Configure SMTP in the Semaphore environment:
environment:
SEMAPHORE_TELEGRAM_ALERT: "true"
SEMAPHORE_TELEGRAM_CHAT: "your-chat-id"
SEMAPHORE_TELEGRAM_TOKEN: "your-bot-token"
Semaphore vs Alternatives
| Feature | Semaphore | AWX/Tower | Rundeck | Jenkins |
|---|---|---|---|---|
| Ansible-native | ✅ | ✅ | ⚠️ Plugin | ⚠️ Plugin |
| Resource usage | ~50MB RAM | 4GB+ RAM | 1GB+ RAM | 1GB+ RAM |
| Setup complexity | Easy | Complex | Medium | Complex |
| Web UI | ✅ Clean | ✅ Enterprise | ✅ | ✅ |
| Scheduling | ✅ | ✅ | ✅ | ✅ |
| Free/OSS | ✅ | ⚠️ OSS version | ⚠️ OSS version | ✅ |
| Runs on Pi | ✅ | ❌ | ⚠️ | ❌ |
Semaphore wins for homelab use. AWX (the open-source Ansible Tower) is overkill for personal servers — it needs 4GB+ RAM just to start.
Troubleshooting
Playbook fails with “permission denied”:
Make sure your SSH key in the Key Store matches the key authorized on the target server. Check ansible_user in your inventory.

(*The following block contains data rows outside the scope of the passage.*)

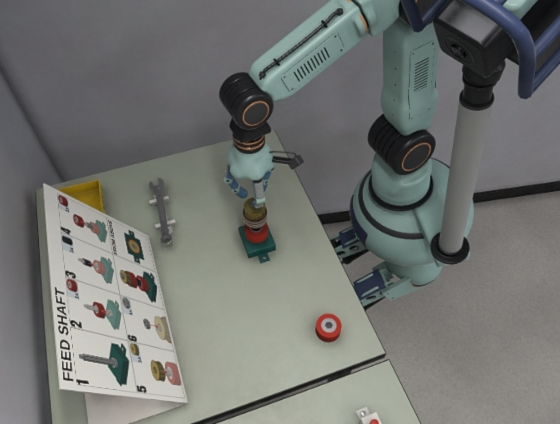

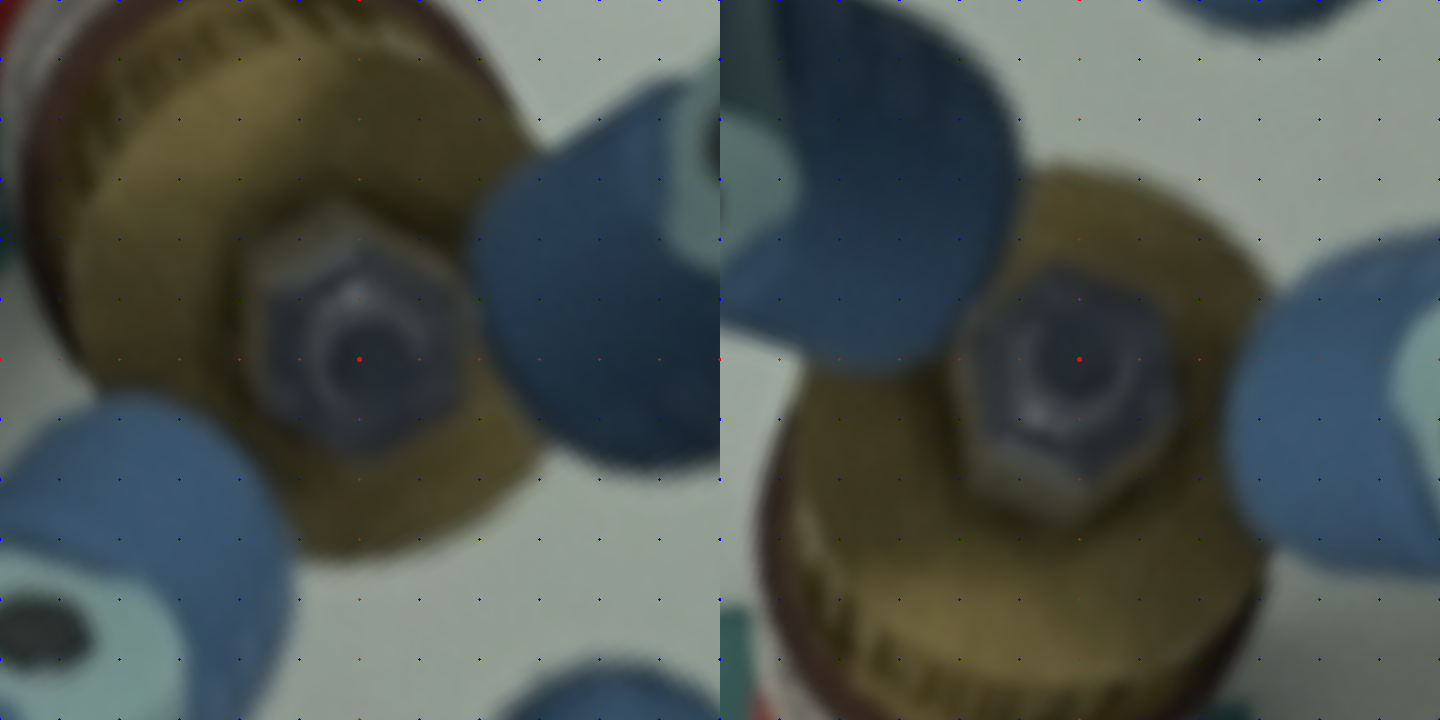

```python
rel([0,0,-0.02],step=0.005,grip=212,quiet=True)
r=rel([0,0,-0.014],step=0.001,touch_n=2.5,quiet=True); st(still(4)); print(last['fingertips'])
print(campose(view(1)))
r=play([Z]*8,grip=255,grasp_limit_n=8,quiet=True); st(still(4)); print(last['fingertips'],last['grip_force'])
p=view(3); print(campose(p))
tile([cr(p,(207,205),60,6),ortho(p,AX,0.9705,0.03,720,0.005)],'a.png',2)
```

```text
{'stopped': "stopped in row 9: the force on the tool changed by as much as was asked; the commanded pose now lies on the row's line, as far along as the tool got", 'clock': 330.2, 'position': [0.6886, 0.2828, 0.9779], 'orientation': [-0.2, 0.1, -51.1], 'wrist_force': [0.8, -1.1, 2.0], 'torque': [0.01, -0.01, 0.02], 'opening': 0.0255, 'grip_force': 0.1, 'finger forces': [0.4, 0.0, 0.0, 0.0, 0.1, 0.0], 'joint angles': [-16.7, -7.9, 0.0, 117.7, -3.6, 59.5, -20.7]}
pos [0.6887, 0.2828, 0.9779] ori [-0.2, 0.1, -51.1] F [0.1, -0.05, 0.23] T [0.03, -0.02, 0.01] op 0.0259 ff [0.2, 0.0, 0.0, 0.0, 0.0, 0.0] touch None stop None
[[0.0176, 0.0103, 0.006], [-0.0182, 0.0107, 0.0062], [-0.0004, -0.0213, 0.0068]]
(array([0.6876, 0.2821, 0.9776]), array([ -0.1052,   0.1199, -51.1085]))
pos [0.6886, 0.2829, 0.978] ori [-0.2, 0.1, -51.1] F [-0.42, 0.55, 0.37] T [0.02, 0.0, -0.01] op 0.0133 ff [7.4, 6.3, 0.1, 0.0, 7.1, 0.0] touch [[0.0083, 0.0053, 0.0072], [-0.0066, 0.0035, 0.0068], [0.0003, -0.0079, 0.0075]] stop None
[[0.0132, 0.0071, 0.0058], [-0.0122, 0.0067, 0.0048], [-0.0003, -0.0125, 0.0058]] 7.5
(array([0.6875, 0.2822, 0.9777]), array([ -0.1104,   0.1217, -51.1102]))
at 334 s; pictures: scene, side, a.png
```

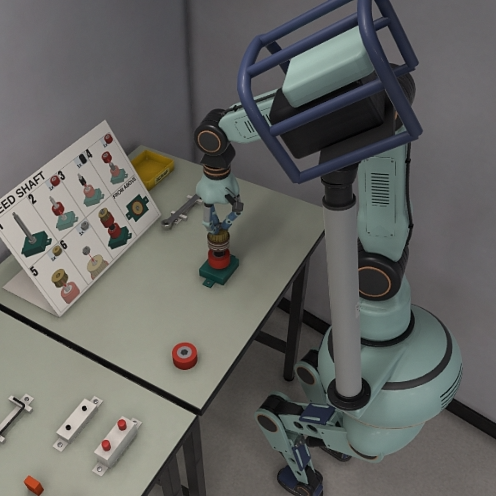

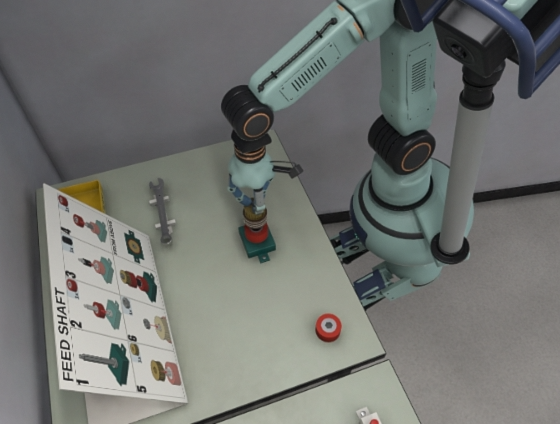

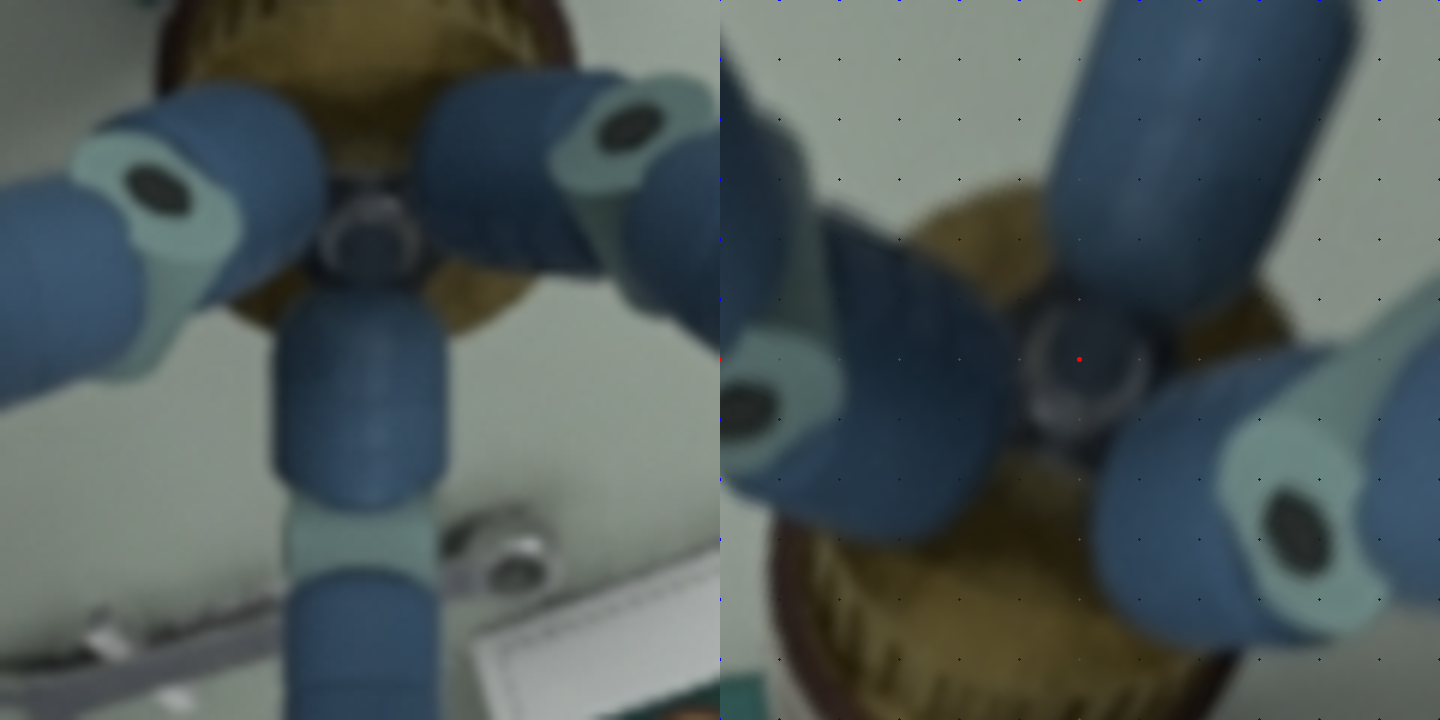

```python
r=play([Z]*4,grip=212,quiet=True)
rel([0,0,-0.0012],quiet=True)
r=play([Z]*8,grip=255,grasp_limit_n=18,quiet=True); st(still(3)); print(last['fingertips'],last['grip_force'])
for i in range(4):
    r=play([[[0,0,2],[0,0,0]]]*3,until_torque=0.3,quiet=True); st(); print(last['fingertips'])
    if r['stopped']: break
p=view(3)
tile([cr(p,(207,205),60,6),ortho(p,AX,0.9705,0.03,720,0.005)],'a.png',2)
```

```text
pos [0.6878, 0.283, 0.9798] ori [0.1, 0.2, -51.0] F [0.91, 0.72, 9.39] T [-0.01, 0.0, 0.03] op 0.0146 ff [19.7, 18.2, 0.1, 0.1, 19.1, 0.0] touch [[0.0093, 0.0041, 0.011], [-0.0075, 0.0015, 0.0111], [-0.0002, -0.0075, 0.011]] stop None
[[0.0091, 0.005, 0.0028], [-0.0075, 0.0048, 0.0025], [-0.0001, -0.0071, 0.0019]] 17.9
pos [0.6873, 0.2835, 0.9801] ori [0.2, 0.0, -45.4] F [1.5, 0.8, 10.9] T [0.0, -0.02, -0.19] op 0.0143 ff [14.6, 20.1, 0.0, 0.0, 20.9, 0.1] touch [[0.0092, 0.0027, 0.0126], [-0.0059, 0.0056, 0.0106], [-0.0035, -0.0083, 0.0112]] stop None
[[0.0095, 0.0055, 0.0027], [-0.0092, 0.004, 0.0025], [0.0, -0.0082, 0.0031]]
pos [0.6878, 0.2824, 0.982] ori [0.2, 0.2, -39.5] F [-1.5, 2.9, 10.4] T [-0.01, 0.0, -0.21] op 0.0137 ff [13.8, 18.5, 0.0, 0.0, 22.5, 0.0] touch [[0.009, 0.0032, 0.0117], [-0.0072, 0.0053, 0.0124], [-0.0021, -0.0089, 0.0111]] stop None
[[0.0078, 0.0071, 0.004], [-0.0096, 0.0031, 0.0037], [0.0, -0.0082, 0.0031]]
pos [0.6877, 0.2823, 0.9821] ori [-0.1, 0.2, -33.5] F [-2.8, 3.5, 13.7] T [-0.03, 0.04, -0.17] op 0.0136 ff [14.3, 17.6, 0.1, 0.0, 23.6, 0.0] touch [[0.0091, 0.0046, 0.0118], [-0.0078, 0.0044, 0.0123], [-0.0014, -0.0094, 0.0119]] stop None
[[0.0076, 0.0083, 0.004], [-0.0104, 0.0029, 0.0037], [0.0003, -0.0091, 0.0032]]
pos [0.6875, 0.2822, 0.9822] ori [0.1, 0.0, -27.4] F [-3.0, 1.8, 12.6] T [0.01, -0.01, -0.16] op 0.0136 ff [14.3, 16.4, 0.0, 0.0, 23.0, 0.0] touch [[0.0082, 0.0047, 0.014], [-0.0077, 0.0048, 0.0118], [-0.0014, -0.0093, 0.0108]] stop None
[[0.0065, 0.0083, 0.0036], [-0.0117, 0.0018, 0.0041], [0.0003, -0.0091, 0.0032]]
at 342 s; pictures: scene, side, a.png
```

Can’t connect to target server:
Test SSH manually first: ssh -i /path/to/key user@server. If that works, verify the key is correctly imported in Semaphore’s Key Store.
Slow playbook execution:
Add pipelining = True to your ansible.cfg, and enable SSH multiplexing. For large inventories, increase forks.

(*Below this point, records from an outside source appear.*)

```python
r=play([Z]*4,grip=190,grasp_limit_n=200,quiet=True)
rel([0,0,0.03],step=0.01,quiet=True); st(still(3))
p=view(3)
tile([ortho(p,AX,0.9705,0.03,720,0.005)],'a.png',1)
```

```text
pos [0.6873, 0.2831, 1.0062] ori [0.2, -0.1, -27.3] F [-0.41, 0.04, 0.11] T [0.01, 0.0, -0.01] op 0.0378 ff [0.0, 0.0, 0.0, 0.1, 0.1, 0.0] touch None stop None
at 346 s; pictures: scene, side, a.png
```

BoltDB errors after crash:
Stop Semaphore, back up ./data/database.boltdb, and restart. BoltDB occasionally needs recovery after unclean shutdowns.
Security Considerations
- Bind to
127.0.0.1and use a reverse proxy with HTTPS - Use strong admin passwords and the encryption key
- Store SSH keys with passphrases when possible
- Limit Semaphore’s SSH key to only the servers it needs to manage
- Review our Docker security guide for container hardening
Conclusion
Semaphore turns Ansible from a power-user CLI tool into something anyone can use. Schedule your updates, automate your Docker stacks, and verify your backups — all from a browser.
The best part? Once you set it up, your homelab maintains itself. You just check the dashboard occasionally to make sure everything’s green.